Ternyata ada pilihan-pilihan lain. Secara hakikat (menurut saya) tetap menjawab fungsi dan peran intelektual di masyarakat. Secara bentuk juga sama menggugahnya dengan apa yang dilakukan para intelektual. Tapi ya rupanya saja yang berbeda.

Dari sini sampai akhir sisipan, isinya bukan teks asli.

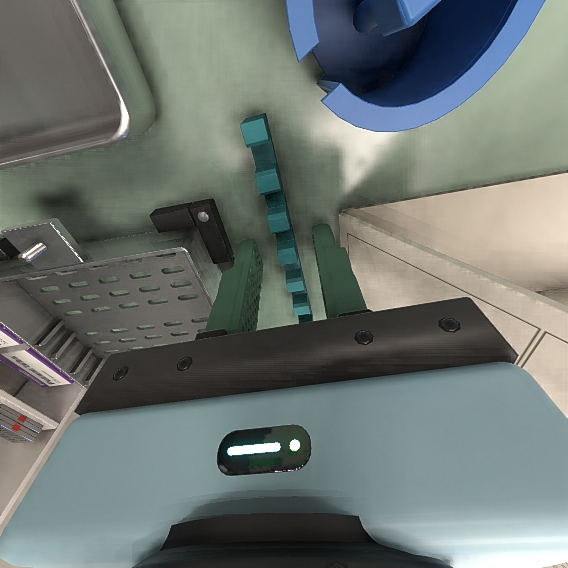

Saya tidak akan menyebutkan caranya. Tapi kerja-kerja yang dilakukan oleh orang-orang ini lah yang sebenarnya banyak menggugah, mencerdaskan, dan menyegarkan pikiran saya selama ini. Bisa dibilang, kerja-kerja mereka lah yang justru memberikan pengayaan kepada saya dalam perjalan intelektual ini, bukan mereka yang sekolah sampai mentok, bukan juga mereka yang berada di posisi-posisi tertentu itu.

Ya tentu ada dosen-dosen dan peneliti yang punya kontribusi besar dalam perjalanan intelektual saya. Tapi jumlahnya sedikit dan sifatnya sangat personal. Sementara genre intelektual yang lain ini punya pengaruh yang lebih luas sekaligus lebih dalam. Dibanding membaca paper-paper yang menjemukan dan membosankan itu, produk-produk dari genre yang lain ini justru mencerdaskan, sekaligus menyentuh. Mereka adalah gabungan orang pintar dengan orang yang jago berbicara.

Jadi, sepertinya ada addendum dalam cita-cita saya di usia segini. Tapi saya sambil pikir-pikir lagi. Ada tidak ya penulis esai yang tulisannya egois dan narsis begini? Ada tidak ya penulis esai yang personal esainya kelewat personal sehingga bagian esainya tidak lagi punya bobot?

It is easy in the world to live after the world’s opinion; it is easy in solitude to live after our own; but the great man is he who in the midst of the crowd keeps with perfect sweetness the independence of solitude.

Ya, seandainya cita-cita ini gagal bermanfaat untuk orang banyak, saya yakin manfaatnya tetap ada untuk diri sendiri. Karena saya yakin betul, menulis esai, tujuan utamanya, ya untuk diri sendiri, bukan untuk siapa-siapa. Bahwa nanti dibaca orang, itu rumus lama risalah akan menemukan pembacanya saja. Tapi bahwa tulisan itu mewujud, itu tak bukan dan tak lain adalah pergulatan penulisnya sendiri saja.

TL;DR

Karena nyari sekolah S3 yang bisa sambil kerja tapi dapat beasiswa susah, buruh tulis ini menghibur dirinya untuk jadi penulis esai lepasan saja. Supaya gak mulia-mulia amat, ia berkilah bahwa ia menulis esai untuk dirinya saja, bukan untuk orang banyak.